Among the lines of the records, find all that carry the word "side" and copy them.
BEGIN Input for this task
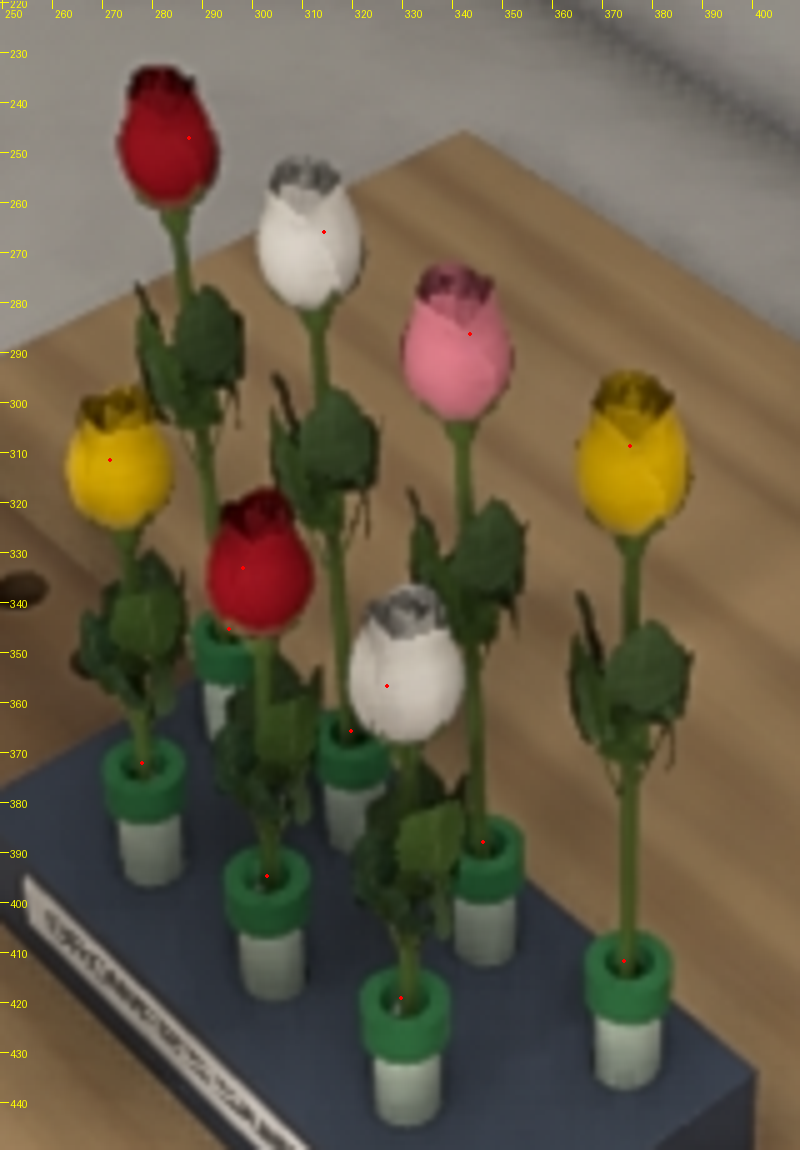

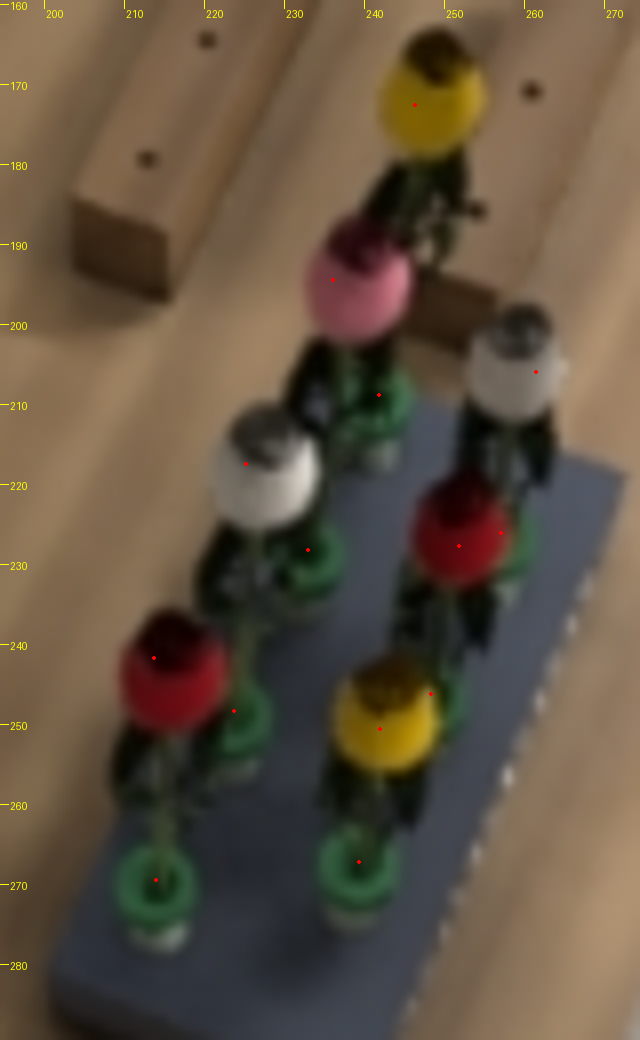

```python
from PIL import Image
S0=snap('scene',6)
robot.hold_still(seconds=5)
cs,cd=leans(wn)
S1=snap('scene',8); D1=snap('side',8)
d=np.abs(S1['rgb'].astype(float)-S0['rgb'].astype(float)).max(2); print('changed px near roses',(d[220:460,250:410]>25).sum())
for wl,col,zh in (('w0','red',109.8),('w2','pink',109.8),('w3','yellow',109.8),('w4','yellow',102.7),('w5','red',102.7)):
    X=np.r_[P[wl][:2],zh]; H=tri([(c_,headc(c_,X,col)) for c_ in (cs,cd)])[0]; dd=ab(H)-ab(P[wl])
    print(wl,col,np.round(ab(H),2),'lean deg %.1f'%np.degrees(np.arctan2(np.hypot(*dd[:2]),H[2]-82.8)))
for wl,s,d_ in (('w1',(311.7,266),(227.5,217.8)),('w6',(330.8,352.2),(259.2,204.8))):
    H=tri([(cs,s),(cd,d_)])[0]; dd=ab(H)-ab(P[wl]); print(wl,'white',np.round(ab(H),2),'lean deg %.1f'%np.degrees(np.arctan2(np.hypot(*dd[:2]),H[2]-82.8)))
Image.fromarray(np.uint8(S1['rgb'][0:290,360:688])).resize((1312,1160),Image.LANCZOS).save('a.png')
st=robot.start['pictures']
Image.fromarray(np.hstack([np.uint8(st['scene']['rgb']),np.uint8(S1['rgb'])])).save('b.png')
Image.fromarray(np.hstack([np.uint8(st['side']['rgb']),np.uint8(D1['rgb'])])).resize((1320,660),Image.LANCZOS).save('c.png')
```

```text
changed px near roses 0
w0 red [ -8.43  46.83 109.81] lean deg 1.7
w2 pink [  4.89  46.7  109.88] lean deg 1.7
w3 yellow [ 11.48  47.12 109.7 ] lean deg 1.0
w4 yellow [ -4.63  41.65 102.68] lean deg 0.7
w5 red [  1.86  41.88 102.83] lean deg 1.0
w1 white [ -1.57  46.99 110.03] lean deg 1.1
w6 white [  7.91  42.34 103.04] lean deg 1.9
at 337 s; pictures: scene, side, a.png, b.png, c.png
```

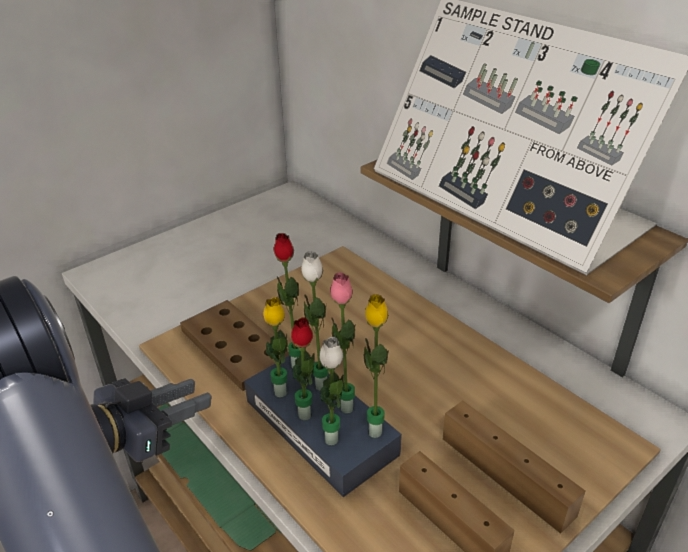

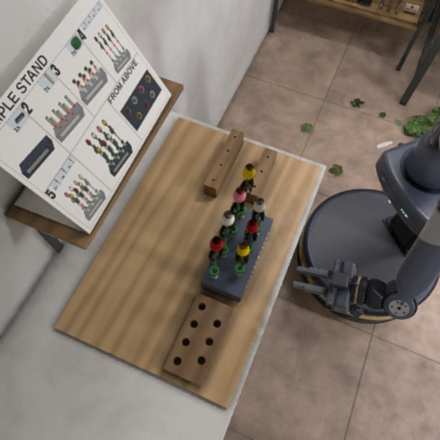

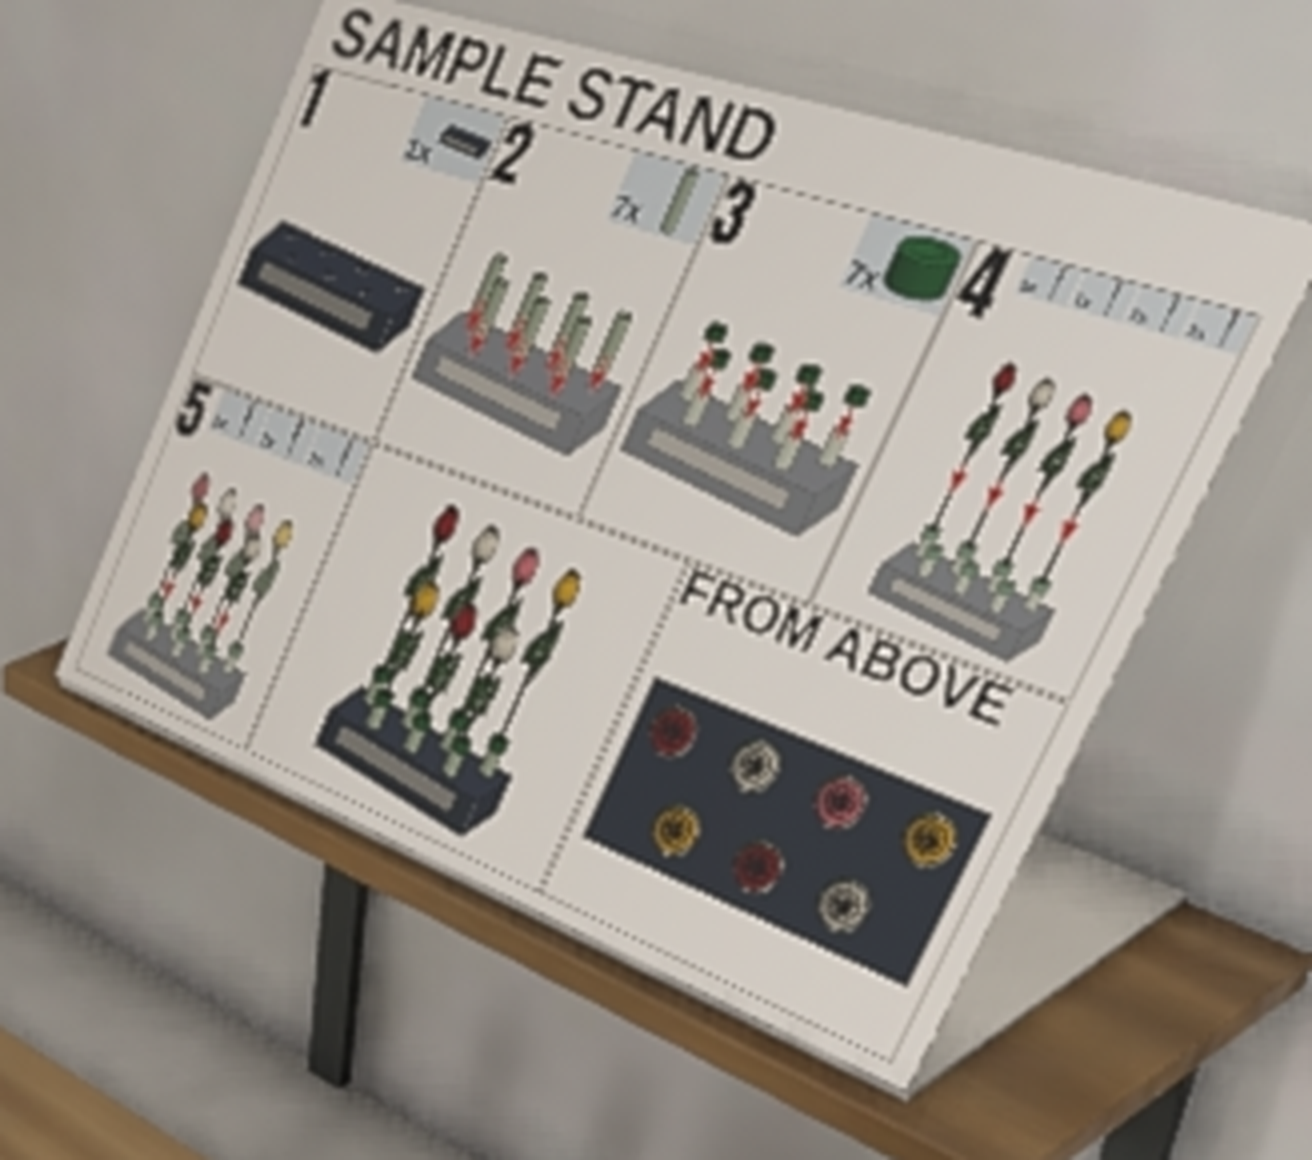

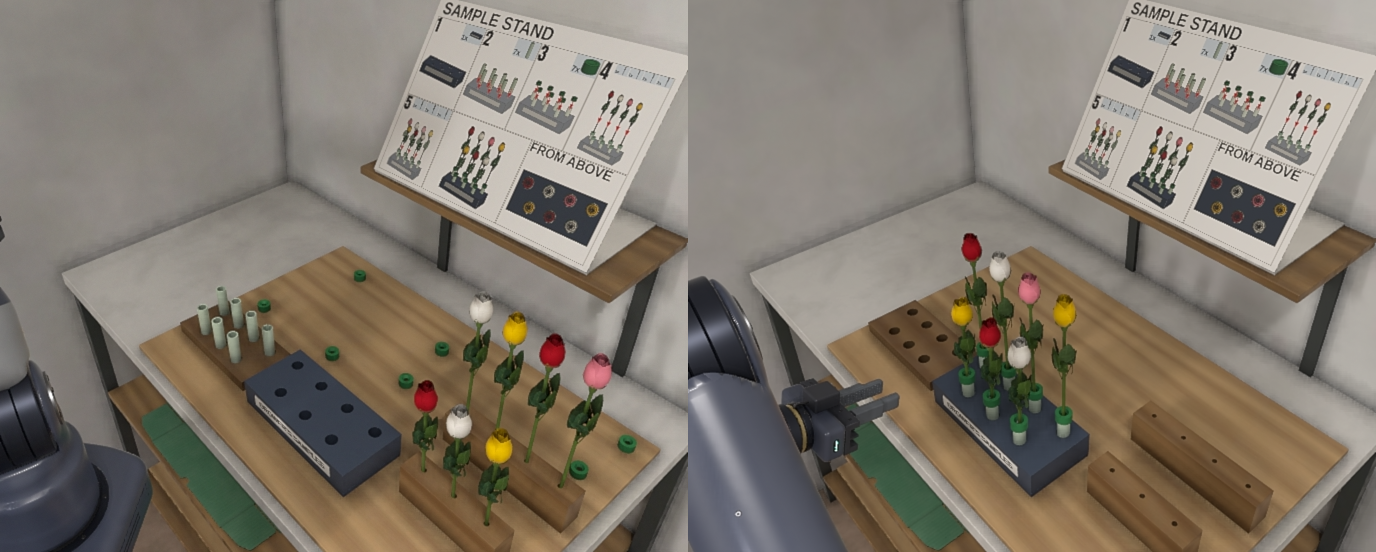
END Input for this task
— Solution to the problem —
S1=snap('scene',8); D1=snap('side',8)
Image.fromarray(np.hstack([np.uint8(st['side']['rgb']),np.uint8(D1['rgb'])])).resize((1320,660),Image.LANCZOS).save('c.png')
at 337 s; pictures: scene, side, a.png, b.png, c.png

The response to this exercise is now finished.